6.4 Failure-to-Action Runbook
| Symptom | Primary signal | Likely owner | First action |
|---|---|---|---|
| AUTH_FAILED | Agent transport/auth log | Agent + job config | Align output.token and Engine token, then restart agent |
| REJECTED | Agent transport/auth log | Deployment policy | Check duplicate collector identity / listener policy conflict |
| Growing backlog (PENDING/SENDING) | WAL summary and queue depth | Agent side first | Check endpoint reachability, transport retries, and engine ingest pressure |
| Repeated DEAD rows | WAL status transitions | Agent config + payload compatibility | Inspect dead rows, fix root cause, then decide purge vs retry |
7. Configuration and Extension
7.1 Configuration Surface
Runtime behavior is driven by a single agent.yaml with top-level sections agent, input, queue, retry, and output. A typical deployment configures input (with paths) and production output (transport + endpoint); when queue and retry are not configured, defaults apply (sqlite-path: data/wal.db, built-in retry policy).

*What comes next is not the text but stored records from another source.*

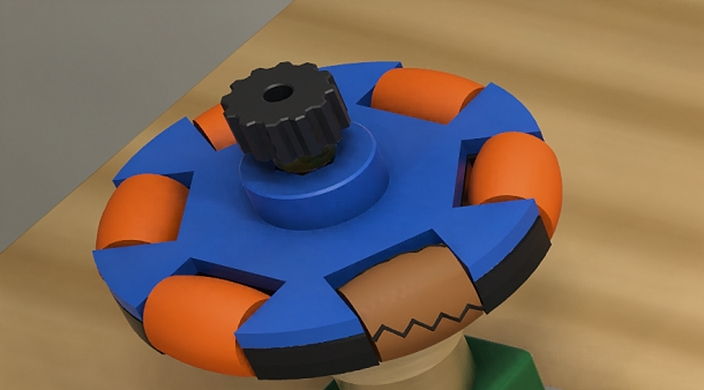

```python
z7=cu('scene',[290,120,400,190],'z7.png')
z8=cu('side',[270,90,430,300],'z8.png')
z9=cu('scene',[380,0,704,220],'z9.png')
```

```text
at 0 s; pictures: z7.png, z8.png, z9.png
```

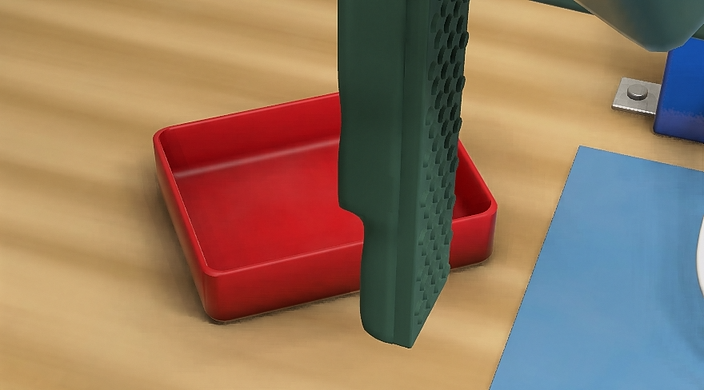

For every key, type, default, and validation rule, use the authoritative Edge Agent — Configuration Reference. Example file in the repository and install package: seatunnel-edge-agent/config/agent.yaml under the install root config/ directory.
7.2 Input
Only the file input is implemented today (input.type defaults to file). Configure input.paths with globs to tail local files; application logs, NDJSON, and rotated log files are all expressed as paths (for example /var/log/*.log). There are no separate log or event input types.
See Input Configuration for parameters and examples. Additional input.type values are SPI extension points via EdgeInputReaderFactory.
7.3 Output and Payload Encoding
Transport vs console, endpoint alignment with the engine, and RAW vs PACKET scenarios are documented in Output Configuration. Wire-level responses: EdgeSocket Source.
Plugins are selected by input.type and output.type in YAML; adding a new input or transport implementation is an extension point without changing the scheduler contract.